Homejoy charged customers per cleaning request, at an hourly rate. What was previously a slow job market quickly saw many cleaners go through their on-boarding process, which involved background checks and the like for instantaneous job creation.
Their dedication to this service was legendary. A particular story even claims that one thanksgiving in 2013, Adora Cheug, CEO and founder, took a cleaning brush and undertook a call herself when one customer’s request slipped unnoticed.
However, this success was short-lived. Homejoy, which was charted to be the fastest growing Y combinatory company, folded almost overnight due to a slew of issues which only became apparent in retrospect.
What primarily was made out to be a company which went down due to potential lawsuits, was actually a downfall engineered due to various causes. Homejoy’s treatment of its employees as contractors was a major pitfall, yes, what with four lawsuits and other companies like Uber facing the same at the time. It was a ripe season for litigation.
House-Services and Scrutiny
However, a closer look revealed other problems. Customer retention was a big one, in addition to the model itself being faulty as compared to industry standards. Many customers simply used the massive Groupon discounts (made available by the company in abundant quantities), getting their cleaning done in $19.99 – never to return again.
In short, the amount of money spent by the company to acquire customers far outweighed the returns they provided them with.
It was also another case of a company favoring aggressive growth over revenue, which does not do well in the on-demand economy – definitely not in the long run. Hyperlocal streamlining has to scale up accordingly – expansion cannot be undertaken blindly, without any thought as to how to sustain it.

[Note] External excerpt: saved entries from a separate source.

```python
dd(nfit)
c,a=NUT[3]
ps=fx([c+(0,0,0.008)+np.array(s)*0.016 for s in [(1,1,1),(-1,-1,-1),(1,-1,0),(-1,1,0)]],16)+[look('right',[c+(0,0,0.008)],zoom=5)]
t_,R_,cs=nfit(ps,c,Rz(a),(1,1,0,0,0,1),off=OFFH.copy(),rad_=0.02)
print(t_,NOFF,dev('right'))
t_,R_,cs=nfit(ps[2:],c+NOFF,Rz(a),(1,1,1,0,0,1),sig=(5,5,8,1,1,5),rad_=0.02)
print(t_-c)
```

The fact that different models work with different countries according to their economic climate and industrial scenario also needs to be taken into account – which Homejoy discovered soon enough when they erroneously tried applying the same model through three cities.
The company was also plagued with other issues like being unable to deliver efficiently, and technical problems of time-management with service quality. If routing and scheduling services are not backed up with an intelligent, constantly evolving technological platform, then it only spells disaster of the worst form.

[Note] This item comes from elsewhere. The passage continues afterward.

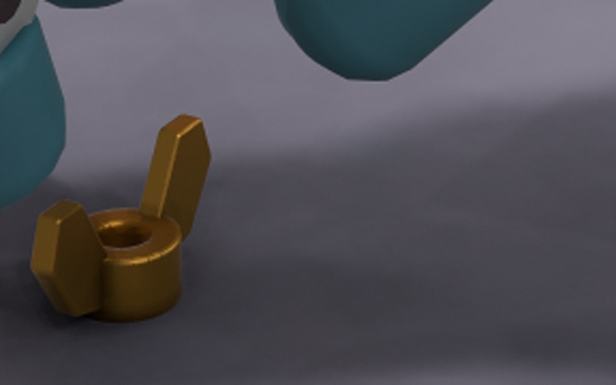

Competitors only make the case worse, especially when you cannot differentiate from your competition OR match up to them – as its race with Handy proved.
The last lesson we can take is that of sustaining a rich work culture despite the fleeting nature of work itself in the volatile economy of freelancers and instant specialists. One has to ask whether specializing in only the cleaning services section is good enough, or whether diversification is key in a sector that is plagued by stagnation and further demand for trained, specialized personnel. Both, the demand and the supply sides have to be adequately crunched in order to stay afloat, and later thrive – entrepreneurs need to take heed when venturing into this market.